Le député de La France insoumise (LFI) Sébastien Delogu a été interrogé dimanche par la gendarmerie suite à des accusations d’échanges supposés avec un dealer, qu’il conteste fermement. Cette situation met en lumière les enjeux du narcotrafic à Marseille, surtout à l'approche des élections municipales.
Accompagné de son avocat, Yonès Taguelmint, M. Delogu s'est rendu dans l'après-midi à la brigade de gendarmerie d'Aix-en-Provence où il a été entendu. À la sortie, Me Taguelmint a insisté sur le fait qu'il n'existe "aucun lien, de quelque nature que ce soit," entre son client et le trafic de stupéfiants, affirmant que l’audition a été demandée par leurs soins.
Les récentes révélations du Canard enchaîné évoquent une enquête à Aix-en-Provence, marquée par le démantèlement d'un point de deal. Selon l'hebdomadaire, deux suspects ont été arrêtés, l’un étant censé avoir eu des interactions avec le député concernant des "livraisons de colis".
En réponse, Me Taguelmint a fourni des documents tels que des "justificatifs", "factures d'achats" et "bons de livraison" prouvant que M. Delogu a simplement interagi avec un livreur pour réceptionner des meubles. Il a précisé que le livreur en question avait un passé criminel sans lien avec son client.
Sur le terrain, la campagne municipale est émaillée de tensions et de disputes entre divers candidats. Me Taguelmint a dénoncé les accusations comme étant de la "musique calomnieuse", appelant à "éteindre l'incendie" des rumeurs.
Il a également exprimé sa confiance dans les preuves fournies, espérant que cela contribuera à rétablir la vérité et à mettre fin aux amalgames autour de son client.
D'ailleurs, Sébastien Delogu est également impliqué dans une autre affaire judiciaire qui le verra jugé en juin pour la diffusion de documents privés volés, en lien avec un conflit social.

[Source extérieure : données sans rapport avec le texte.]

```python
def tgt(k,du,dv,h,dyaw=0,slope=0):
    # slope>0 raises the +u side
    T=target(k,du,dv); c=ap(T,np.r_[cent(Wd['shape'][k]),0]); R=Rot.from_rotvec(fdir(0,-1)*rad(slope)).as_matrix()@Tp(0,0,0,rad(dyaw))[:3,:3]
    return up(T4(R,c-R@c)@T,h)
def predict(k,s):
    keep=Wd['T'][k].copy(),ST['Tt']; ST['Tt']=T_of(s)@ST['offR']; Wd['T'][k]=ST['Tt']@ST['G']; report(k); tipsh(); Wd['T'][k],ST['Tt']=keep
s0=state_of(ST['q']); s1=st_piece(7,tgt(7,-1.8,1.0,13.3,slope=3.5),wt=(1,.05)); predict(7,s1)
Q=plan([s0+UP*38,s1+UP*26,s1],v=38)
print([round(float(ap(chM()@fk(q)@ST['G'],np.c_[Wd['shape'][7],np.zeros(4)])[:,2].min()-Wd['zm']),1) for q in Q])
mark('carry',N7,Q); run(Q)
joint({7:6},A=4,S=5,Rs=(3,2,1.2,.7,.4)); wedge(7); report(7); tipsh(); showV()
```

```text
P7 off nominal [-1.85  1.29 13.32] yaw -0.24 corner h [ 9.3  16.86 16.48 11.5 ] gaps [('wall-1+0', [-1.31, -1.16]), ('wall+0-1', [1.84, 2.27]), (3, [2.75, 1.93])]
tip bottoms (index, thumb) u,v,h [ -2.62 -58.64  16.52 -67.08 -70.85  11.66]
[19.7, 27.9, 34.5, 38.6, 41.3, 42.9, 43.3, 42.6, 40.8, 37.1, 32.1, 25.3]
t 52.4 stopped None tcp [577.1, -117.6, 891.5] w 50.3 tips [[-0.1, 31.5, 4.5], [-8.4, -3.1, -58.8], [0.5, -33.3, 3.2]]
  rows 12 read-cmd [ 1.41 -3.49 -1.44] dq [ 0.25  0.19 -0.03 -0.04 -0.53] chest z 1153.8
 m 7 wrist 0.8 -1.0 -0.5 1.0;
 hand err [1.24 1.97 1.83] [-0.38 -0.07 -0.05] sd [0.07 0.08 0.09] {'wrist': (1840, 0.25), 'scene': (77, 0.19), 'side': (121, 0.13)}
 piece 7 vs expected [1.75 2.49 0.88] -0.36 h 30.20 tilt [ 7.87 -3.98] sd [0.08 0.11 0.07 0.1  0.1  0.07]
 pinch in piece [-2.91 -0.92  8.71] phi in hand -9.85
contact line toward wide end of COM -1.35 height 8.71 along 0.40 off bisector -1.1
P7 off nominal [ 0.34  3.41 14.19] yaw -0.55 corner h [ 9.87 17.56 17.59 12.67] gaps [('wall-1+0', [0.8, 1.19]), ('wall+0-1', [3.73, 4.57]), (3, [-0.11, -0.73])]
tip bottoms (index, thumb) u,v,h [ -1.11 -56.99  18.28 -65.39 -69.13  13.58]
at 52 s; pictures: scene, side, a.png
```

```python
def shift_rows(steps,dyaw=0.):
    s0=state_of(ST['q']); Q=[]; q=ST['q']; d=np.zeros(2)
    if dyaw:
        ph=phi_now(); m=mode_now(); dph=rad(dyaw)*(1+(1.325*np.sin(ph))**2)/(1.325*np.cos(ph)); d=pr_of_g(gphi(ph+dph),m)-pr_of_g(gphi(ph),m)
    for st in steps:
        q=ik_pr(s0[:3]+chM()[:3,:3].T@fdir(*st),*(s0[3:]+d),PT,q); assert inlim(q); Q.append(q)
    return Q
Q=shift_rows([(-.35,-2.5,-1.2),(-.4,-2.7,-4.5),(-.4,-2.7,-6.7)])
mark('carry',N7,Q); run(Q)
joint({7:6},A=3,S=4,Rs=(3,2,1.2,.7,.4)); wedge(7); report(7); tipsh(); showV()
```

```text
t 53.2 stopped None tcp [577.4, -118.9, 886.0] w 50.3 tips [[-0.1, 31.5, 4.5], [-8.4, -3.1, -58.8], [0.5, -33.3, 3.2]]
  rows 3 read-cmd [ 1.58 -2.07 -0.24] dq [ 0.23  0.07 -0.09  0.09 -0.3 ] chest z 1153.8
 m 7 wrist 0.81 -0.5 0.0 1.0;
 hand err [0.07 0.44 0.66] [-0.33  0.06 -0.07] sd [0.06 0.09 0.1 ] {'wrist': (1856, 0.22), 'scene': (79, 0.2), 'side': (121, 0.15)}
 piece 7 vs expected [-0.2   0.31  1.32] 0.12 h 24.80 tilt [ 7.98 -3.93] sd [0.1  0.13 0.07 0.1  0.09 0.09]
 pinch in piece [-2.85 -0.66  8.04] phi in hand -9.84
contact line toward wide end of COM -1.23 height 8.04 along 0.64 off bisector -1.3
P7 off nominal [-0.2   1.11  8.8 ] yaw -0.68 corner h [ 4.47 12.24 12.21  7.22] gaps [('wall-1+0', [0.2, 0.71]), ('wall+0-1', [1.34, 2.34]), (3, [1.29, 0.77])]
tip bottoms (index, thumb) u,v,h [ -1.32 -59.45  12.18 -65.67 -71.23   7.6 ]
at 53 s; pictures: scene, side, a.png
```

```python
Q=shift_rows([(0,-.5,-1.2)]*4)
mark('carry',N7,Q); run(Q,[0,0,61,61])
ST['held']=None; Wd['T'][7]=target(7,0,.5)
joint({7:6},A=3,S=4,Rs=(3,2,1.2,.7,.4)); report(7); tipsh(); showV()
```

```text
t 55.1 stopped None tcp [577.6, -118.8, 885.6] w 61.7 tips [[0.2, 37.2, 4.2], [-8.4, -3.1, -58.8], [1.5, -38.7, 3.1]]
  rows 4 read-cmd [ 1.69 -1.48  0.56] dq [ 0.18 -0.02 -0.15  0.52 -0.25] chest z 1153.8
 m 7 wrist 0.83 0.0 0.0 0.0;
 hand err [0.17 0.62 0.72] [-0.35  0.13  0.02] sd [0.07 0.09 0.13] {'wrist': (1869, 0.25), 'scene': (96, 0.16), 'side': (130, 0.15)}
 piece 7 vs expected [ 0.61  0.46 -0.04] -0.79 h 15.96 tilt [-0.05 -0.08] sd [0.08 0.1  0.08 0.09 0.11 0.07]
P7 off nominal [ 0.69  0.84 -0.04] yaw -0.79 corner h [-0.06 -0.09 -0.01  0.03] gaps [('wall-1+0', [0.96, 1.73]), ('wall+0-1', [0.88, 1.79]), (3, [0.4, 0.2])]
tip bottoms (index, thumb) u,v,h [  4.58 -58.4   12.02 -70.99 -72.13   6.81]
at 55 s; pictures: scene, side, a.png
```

Les accusations portées par le Canard enchaîné ont suscité des réactions chez ses opposants, notamment au sein du Printemps Marseillais, une coalition de gauche dirigée par le maire sortant Benoît Payan, qui a demandé des clarifications.
La campagne est d’autant plus troublée que Marseille fait face à des défis croissants liés à la drogue, en dépit d'une baisse des homicides liés au trafic ces dernières années. Des voix s'élèvent pour critiquer une réponse sécuritaire jugée insuffisante et un désengagement des services publics dans les quartiers touchés.
Parallèlement, le militant Amine Kessaci, symbole de la lutte contre le narcotrafic, a dû être exfiltré de toute urgence récemment avant un meeting à Aix-en-Provence en raison d'une situation de sécurité préoccupante. Âgé de 22 ans, il vit sous protection policière après avoir perdu deux frères assassinés.